Maia Siani of Savage Jazz Dance Company. Photo by Kimara Dixon.




The annual transbay Black Choreographers Festival, now in its fourth edition, may not be the most polished or innovative of the narrow-focus celebrations that dot the local dance calendar. But it’s often the most welcoming and most animated.

Ticket holders to the opening of this year’s BCF were greeted with a splendid change of venue in the guise of Oakland’s Laney College Theater, a vast improvement over previous seasons. They were feted, too, with a sampling of African and African American edibles, as well as with musicians serenading them before the concert Friday (Feb. 8) and during intermission. The introductions of co-producers Kendra Kimbrough Barnes and Laura Elaine Ellis were brief and to the point.

One sensed a community spirit here, in the finest sense of the word. And that was all to the good, because the fare on display ran the gamut from not-quite professional to standard performance art, some of which foreswore altogether anything that could be called dance. (The program content, please note, will change dramatically during the remaining two weeks of the festival.)

Any East Bay dance festival, black or chartreuse, probably could not exist without a visit from the Savage Jazz Dance Company; Friday, the troupe almost tore up the joint. Reginald Ray-Savage, who now runs the dance program at the Oakland High School of the Arts, specializes in training promising, unpolished dancers and on Friday, their verve shone through a couple of Ray-Savage’s recent works. A brace of the choreographer’s muses, Alison Hurley, with her impressive extensions and lush descents, and the more compact, mercurial Maia Siani, lavished their talents on Ray-Savage’s Adagio for Strings (yes, the one by Samuel Barber, heard on recording).
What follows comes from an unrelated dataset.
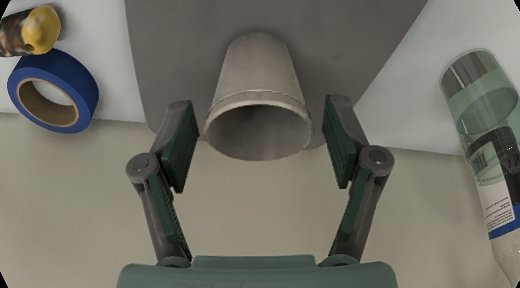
The choreography, however, simply bewilders. It is far too thrusting and spiky for this intensely lyrical music, and Ray-Savage does not clarify the relationship between the two principals and the four-person corps which enters near the end. The same dancemaker’s 2004 Ritus traded in high energy and simplified patterns that flattered the dancers. Ray-Savage has, happily, found a couple of superior men for his chronically male-starved troupe. Omat Carmical and Jarrod Mayo are worth watching. The other performers included Brittney Wassermann, Knia Ward, Sabrina Baranda and Tessa Cruz.
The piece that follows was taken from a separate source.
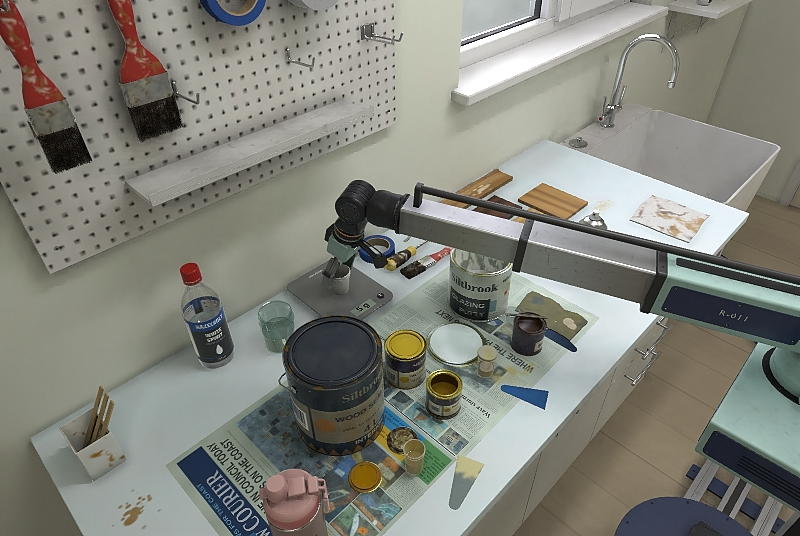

The other group dances left less favorable impressions. The Bay Area premiere of Deborah Vaughan’s Madness (an excerpt from her Cross Currents), we are told, explores the legacy of the African American women who settled in the Bay Area early in the last century. What it looked like was a foot-stamping, balance-testing essay for nine healthy, exuberant dancers, who caught the percussive urgency of the three-man drummer battery at the side of the stage. As a program closer, this served well, but it was impossible to tell how this extract might fit into a larger work.

Linda S. Goodrich’s Ancestral Memories (Oakland premiere) was the contribution, I believe (the program handout was not clear), of Sacramento/Black Art of Dance and seemed of lesser quality. The opening and closing tableaux, with dancers huddled, arms raised, fingers splayed, looked too much like Alvin Ailey’s Revelations for comfort and the group essay that unfurled in between barely registers. The seven performers, to put it charitably, were not of professional caliber.

Of the three talk numbers, the sole premiere, Paco Gomes’ Do you know what color God is, was a preachy but effective vehicle for Charles Gushue. Dressed like a court jester down on his luck, the performer, his face cork-blackened, pours water from a beaker into glasses lined up in a row. The liquid changes color, depending on the glass; he then pours the mess, now a ruddy brown, back into the beaker, a way of telling us that the world would be a better place if we were all the same hue. An oral plea for acceptance, drawn from the United Nations Declaration for Human Rights, ends the piece. It might have been dynamite 30 years ago.

Far more compelling, indeed, downright electrifying was Shakiri’s Mary, Boy Called Boy, Isaac, Naola and the Baby, a monologue intended for insertion in Joanna Haigood’s site-specific Invisible Wings. Shakiri launched her oration advertising shoes for sale, but it was soon apparent that she is instrumental in protecting fleeing slaves on the Underground Railroad. The words tumbled almost recklessly from Shakiri’s mouth as this diminutive performer scurried across the stage. Eventually those words resolved into rhythmic patterns that seem to fuse with the movement. If only all talking dance routines were this effective.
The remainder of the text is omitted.